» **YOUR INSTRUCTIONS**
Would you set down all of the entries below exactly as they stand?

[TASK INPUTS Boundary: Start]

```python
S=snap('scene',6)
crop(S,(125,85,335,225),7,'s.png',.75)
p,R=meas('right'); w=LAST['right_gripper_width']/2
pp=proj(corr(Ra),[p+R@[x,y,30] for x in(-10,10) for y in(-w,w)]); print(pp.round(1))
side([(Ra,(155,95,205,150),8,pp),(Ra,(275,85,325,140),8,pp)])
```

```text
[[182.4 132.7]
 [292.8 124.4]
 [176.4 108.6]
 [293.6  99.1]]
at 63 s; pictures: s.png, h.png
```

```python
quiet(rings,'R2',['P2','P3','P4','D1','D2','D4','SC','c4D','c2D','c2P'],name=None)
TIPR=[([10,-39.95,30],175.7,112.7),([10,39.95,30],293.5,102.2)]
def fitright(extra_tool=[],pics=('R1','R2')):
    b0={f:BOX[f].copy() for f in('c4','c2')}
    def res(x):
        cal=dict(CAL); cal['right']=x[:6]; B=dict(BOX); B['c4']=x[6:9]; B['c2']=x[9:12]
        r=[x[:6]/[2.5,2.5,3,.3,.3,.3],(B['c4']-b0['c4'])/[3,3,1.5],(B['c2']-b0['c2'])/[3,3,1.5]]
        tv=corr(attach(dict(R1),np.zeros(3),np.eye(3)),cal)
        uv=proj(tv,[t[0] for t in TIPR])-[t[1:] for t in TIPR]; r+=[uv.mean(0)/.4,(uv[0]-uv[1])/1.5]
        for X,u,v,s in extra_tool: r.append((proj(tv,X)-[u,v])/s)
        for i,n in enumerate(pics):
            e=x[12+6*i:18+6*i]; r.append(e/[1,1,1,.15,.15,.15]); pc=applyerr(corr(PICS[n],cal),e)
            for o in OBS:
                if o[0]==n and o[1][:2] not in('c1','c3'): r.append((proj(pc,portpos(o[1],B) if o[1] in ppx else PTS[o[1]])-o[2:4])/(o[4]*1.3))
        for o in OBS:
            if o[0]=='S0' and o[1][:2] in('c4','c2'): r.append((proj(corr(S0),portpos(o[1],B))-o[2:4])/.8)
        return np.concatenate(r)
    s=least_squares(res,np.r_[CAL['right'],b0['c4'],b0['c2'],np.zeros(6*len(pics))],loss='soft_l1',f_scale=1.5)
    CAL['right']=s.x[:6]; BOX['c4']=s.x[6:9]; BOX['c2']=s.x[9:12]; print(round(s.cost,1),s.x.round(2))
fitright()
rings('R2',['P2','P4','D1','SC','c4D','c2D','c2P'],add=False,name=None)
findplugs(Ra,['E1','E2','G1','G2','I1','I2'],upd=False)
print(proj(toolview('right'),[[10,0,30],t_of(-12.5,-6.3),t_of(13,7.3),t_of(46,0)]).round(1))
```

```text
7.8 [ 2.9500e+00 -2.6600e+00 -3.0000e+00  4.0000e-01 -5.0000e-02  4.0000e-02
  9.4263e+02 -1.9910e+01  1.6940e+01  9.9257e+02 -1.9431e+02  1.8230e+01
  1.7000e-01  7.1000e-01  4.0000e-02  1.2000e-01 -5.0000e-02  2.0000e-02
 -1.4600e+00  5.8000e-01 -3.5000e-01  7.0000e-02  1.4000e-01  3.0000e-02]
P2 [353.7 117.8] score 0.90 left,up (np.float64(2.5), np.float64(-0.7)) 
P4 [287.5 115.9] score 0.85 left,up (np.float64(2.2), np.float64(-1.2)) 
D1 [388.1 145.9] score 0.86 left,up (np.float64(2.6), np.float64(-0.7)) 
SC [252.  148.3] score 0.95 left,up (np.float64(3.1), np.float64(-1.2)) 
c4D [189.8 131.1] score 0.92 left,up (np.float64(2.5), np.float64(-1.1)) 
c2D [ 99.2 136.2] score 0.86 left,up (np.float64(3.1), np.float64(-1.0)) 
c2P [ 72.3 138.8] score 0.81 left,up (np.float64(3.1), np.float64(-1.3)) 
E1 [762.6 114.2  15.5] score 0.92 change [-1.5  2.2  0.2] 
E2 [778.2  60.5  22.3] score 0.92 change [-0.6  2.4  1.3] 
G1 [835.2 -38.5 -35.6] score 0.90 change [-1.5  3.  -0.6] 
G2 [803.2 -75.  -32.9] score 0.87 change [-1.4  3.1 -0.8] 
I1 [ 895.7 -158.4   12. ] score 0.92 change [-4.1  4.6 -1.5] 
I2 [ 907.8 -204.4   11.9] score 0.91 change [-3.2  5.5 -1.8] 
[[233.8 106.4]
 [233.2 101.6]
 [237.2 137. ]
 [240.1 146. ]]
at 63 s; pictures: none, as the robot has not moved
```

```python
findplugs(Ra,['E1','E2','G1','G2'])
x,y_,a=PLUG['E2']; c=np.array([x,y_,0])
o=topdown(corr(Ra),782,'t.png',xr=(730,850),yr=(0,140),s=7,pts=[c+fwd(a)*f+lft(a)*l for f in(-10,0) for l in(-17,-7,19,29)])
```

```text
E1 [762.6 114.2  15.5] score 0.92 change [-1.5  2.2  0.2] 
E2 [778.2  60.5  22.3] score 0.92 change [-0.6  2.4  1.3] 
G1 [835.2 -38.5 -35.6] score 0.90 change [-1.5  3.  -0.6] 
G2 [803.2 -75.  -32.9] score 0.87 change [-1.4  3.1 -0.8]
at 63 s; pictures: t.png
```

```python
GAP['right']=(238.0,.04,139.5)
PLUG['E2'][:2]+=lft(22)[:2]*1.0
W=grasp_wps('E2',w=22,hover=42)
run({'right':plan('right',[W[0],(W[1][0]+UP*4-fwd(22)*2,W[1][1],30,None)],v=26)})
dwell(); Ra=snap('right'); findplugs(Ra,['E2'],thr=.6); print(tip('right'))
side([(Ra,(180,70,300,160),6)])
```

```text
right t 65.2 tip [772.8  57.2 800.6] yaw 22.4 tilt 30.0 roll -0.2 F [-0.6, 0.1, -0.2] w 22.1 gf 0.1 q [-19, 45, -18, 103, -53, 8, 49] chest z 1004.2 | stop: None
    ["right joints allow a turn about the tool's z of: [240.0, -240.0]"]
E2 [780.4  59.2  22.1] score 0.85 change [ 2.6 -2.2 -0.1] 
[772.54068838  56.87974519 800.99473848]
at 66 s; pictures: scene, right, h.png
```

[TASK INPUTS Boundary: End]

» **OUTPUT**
```python
S=snap('scene',6)
crop(S,(125,85,335,225),7,'s.png',.75)
p,R=meas('right'); w=LAST['right_gripper_width']/2
pp=proj(corr(Ra),[p+R@[x,y,30] for x in(-10,10) for y in(-w,w)]); print(pp.round(1))
side([(Ra,(155,95,205,150),8,pp),(Ra,(275,85,325,140),8,pp)])
```

```text
[[182.4 132.7]
 [292.8 124.4]
 [176.4 108.6]
 [293.6  99.1]]
at 63 s; pictures: s.png, h.png
```

```python
quiet(rings,'R2',['P2','P3','P4','D1','D2','D4','SC','c4D','c2D','c2P'],name=None)
TIPR=[([10,-39.95,30],175.7,112.7),([10,39.95,30],293.5,102.2)]
def fitright(extra_tool=[],pics=('R1','R2')):
    b0={f:BOX[f].copy() for f in('c4','c2')}
    def res(x):
        cal=dict(CAL); cal['right']=x[:6]; B=dict(BOX); B['c4']=x[6:9]; B['c2']=x[9:12]
        r=[x[:6]/[2.5,2.5,3,.3,.3,.3],(B['c4']-b0['c4'])/[3,3,1.5],(B['c2']-b0['c2'])/[3,3,1.5]]
        tv=corr(attach(dict(R1),np.zeros(3),np.eye(3)),cal)
        uv=proj(tv,[t[0] for t in TIPR])-[t[1:] for t in TIPR]; r+=[uv.mean(0)/.4,(uv[0]-uv[1])/1.5]
        for X,u,v,s in extra_tool: r.append((proj(tv,X)-[u,v])/s)
        for i,n in enumerate(pics):
            e=x[12+6*i:18+6*i]; r.append(e/[1,1,1,.15,.15,.15]); pc=applyerr(corr(PICS[n],cal),e)
            for o in OBS:
                if o[0]==n and o[1][:2] not in('c1','c3'): r.append((proj(pc,portpos(o[1],B) if o[1] in ppx else PTS[o[1]])-o[2:4])/(o[4]*1.3))
        for o in OBS:
            if o[0]=='S0' and o[1][:2] in('c4','c2'): r.append((proj(corr(S0),portpos(o[1],B))-o[2:4])/.8)
        return np.concatenate(r)
    s=least_squares(res,np.r_[CAL['right'],b0['c4'],b0['c2'],np.zeros(6*len(pics))],loss='soft_l1',f_scale=1.5)
    CAL['right']=s.x[:6]; BOX['c4']=s.x[6:9]; BOX['c2']=s.x[9:12]; print(round(s.cost,1),s.x.round(2))
fitright()
rings('R2',['P2','P4','D1','SC','c4D','c2D','c2P'],add=False,name=None)
findplugs(Ra,['E1','E2','G1','G2','I1','I2'],upd=False)
print(proj(toolview('right'),[[10,0,30],t_of(-12.5,-6.3),t_of(13,7.3),t_of(46,0)]).round(1))
```

```text
7.8 [ 2.9500e+00 -2.6600e+00 -3.0000e+00  4.0000e-01 -5.0000e-02  4.0000e-02
  9.4263e+02 -1.9910e+01  1.6940e+01  9.9257e+02 -1.9431e+02  1.8230e+01
  1.7000e-01  7.1000e-01  4.0000e-02  1.2000e-01 -5.0000e-02  2.0000e-02
 -1.4600e+00  5.8000e-01 -3.5000e-01  7.0000e-02  1.4000e-01  3.0000e-02]
P2 [353.7 117.8] score 0.90 left,up (np.float64(2.5), np.float64(-0.7)) 
P4 [287.5 115.9] score 0.85 left,up (np.float64(2.2), np.float64(-1.2)) 
D1 [388.1 145.9] score 0.86 left,up (np.float64(2.6), np.float64(-0.7)) 
SC [252.  148.3] score 0.95 left,up (np.float64(3.1), np.float64(-1.2)) 
c4D [189.8 131.1] score 0.92 left,up (np.float64(2.5), np.float64(-1.1)) 
c2D [ 99.2 136.2] score 0.86 left,up (np.float64(3.1), np.float64(-1.0)) 
c2P [ 72.3 138.8] score 0.81 left,up (np.float64(3.1), np.float64(-1.3)) 
E1 [762.6 114.2  15.5] score 0.92 change [-1.5  2.2  0.2] 
E2 [778.2  60.5  22.3] score 0.92 change [-0.6  2.4  1.3] 
G1 [835.2 -38.5 -35.6] score 0.90 change [-1.5  3.  -0.6] 
G2 [803.2 -75.  -32.9] score 0.87 change [-1.4  3.1 -0.8] 
I1 [ 895.7 -158.4   12. ] score 0.92 change [-4.1  4.6 -1.5] 
I2 [ 907.8 -204.4   11.9] score 0.91 change [-3.2  5.5 -1.8] 
[[233.8 106.4]
 [233.2 101.6]
 [237.2 137. ]
 [240.1 146. ]]
at 63 s; pictures: none, as the robot has not moved
```

```python
findplugs(Ra,['E1','E2','G1','G2'])
x,y_,a=PLUG['E2']; c=np.array([x,y_,0])
o=topdown(corr(Ra),782,'t.png',xr=(730,850),yr=(0,140),s=7,pts=[c+fwd(a)*f+lft(a)*l for f in(-10,0) for l in(-17,-7,19,29)])
```

```text
E1 [762.6 114.2  15.5] score 0.92 change [-1.5  2.2  0.2] 
E2 [778.2  60.5  22.3] score 0.92 change [-0.6  2.4  1.3] 
G1 [835.2 -38.5 -35.6] score 0.90 change [-1.5  3.  -0.6] 
G2 [803.2 -75.  -32.9] score 0.87 change [-1.4  3.1 -0.8]
at 63 s; pictures: t.png
```

```python
GAP['right']=(238.0,.04,139.5)
PLUG['E2'][:2]+=lft(22)[:2]*1.0
W=grasp_wps('E2',w=22,hover=42)
run({'right':plan('right',[W[0],(W[1][0]+UP*4-fwd(22)*2,W[1][1],30,None)],v=26)})
dwell(); Ra=snap('right'); findplugs(Ra,['E2'],thr=.6); print(tip('right'))
side([(Ra,(180,70,300,160),6)])
```

```text
right t 65.2 tip [772.8  57.2 800.6] yaw 22.4 tilt 30.0 roll -0.2 F [-0.6, 0.1, -0.2] w 22.1 gf 0.1 q [-19, 45, -18, 103, -53, 8, 49] chest z 1004.2 | stop: None
    ["right joints allow a turn about the tool's z of: [240.0, -240.0]"]
E2 [780.4  59.2  22.1] score 0.85 change [ 2.6 -2.2 -0.1] 
[772.54068838  56.87974519 800.99473848]
at 66 s; pictures: scene, right, h.png
```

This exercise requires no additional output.